How can we have both, decentralisation and protection for consumers?
So, how can we crack the code and enjoy both? We need to crack this code so that we can have a much safer web 3 where the consumer’s assets have some protection. And I believe it's not logical for us to go back and rebuild the old and tired centralised infrastructures that we are trying to run from. Instead we need the innovation for safety in web 3 to be built around web 3 infrastructure using web 3 tools.
We can do this through several methods which include:
- Smart contracts and digital inspectors
In web 3 it is important to audit smart contracts. This will provide a deep dive by specialized firms that will inspect the contract. They will check the code for bugs and vulnerabilities before it goes live. While this is no holy grail, it helps weed out the most common problems with smart contracts.
- Decentralised Identity (DID)
On the internet, it's so hard to trust someone you have never seen. A digital identity allows you to prove things about yourself while not revealing your entire life to the public. Founders of the project can prove that their identity is linked to real world entities without doxxing themselves. Users can use reputation scores, which makes them a trustworthy participant. The same concept is used in the Pixels game on the Ronin network. In the game, you cannot undertake some actions like buying and selling on the player market place or perform some actions without a certain amount of reputation points.
- On chain Justice systems
One of the biggest problems in web 3 is that there are no referees when disputes occur. However, the development of decentralised arbitration services can help in creating solutions. These services use a pool of human jurors that are staked with cryptocurrencies. If they vote with the majority, they will be rewarded, if not they will lose their stake. This creates an economic incentive for fair and objective rulings.
- Education
This is the most underrated but useful tool for consumer protection in web 3. There is a growing community emphasis on education as a tool to protect consumers from potential losses. Education helps people to spot phishing links, spot scams, understand risks and remember web 3 rules. To me, this is the best line of defence against web 3 risks on the blockchain.

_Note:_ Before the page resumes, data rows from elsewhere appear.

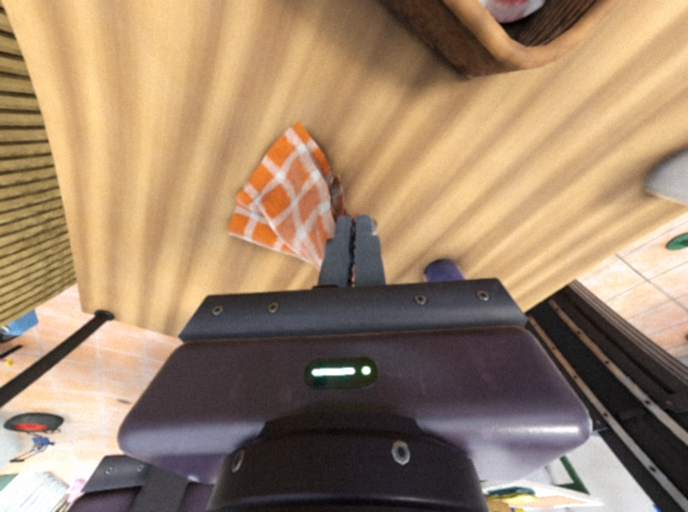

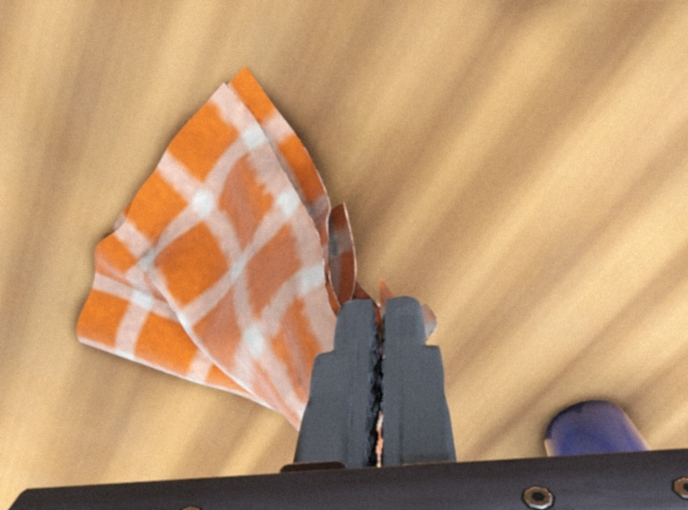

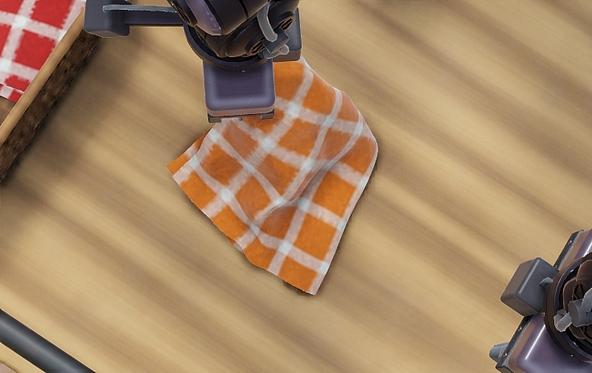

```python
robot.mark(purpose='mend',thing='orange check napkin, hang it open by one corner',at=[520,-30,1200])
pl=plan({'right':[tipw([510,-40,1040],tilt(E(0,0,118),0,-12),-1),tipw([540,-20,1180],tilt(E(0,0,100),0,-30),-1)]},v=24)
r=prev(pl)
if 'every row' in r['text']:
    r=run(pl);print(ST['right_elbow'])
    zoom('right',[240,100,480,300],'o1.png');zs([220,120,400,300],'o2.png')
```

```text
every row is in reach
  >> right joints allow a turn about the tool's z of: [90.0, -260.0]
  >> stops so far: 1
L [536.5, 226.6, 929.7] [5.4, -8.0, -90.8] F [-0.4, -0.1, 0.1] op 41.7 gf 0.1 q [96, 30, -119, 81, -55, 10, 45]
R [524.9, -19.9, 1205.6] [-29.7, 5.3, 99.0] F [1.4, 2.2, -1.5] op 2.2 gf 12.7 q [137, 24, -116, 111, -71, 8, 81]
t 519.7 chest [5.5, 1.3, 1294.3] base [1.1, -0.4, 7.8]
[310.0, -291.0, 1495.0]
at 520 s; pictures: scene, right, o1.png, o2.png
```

- Insurance pools and DAO governance
Some web 3 projects are creating community insurance.This is a digital community that pays out when someone has been scammed. An example is the Nexus Mutual DAO which has paid over $20 million in claims since 2019. The funny thing is that they are not even a bank.
What we really need in web 3 and crypto
The goal in solving web 3 safety problems is not to do away with decentralisation but to ensure that we don’t normalise people losing their money.
We need better UX, we cannot be talking about full adoption of web 3 and blockchain technology when a beginner needs a 1 hour tutorial on how to use their wallet. That chases away a certain group of people from web 3, especially those that are not tech savvy.
Web 3 also needs clear liability frameworks. We need to know and specify who is responsible if a smart contract fails. It has to be someone from the DAO, Developers and the person who deployed it.
We also need at least a set of global standards, not different rules for every project. There are too many projects so the standards will help to govern behaviours and actions. What we have now creates chaos not decentralisation.
Conclusion and final thoughts
The web 3 journey is always evolving, and who knows it may lead us to web 4 or something completely new. However, while web 3 has been a very welcome innovation, it has its problems, and it's our duty to weave consumer protection directly into the web 3 decentralised fabric. After all, it would not make sense to bring back the same centralised systems we are running away from to web 3. A safer web 3 is possible, there is nothing wrong with being decentralised and safe at the same time.
This is just a personal opinion after all, what do you all think?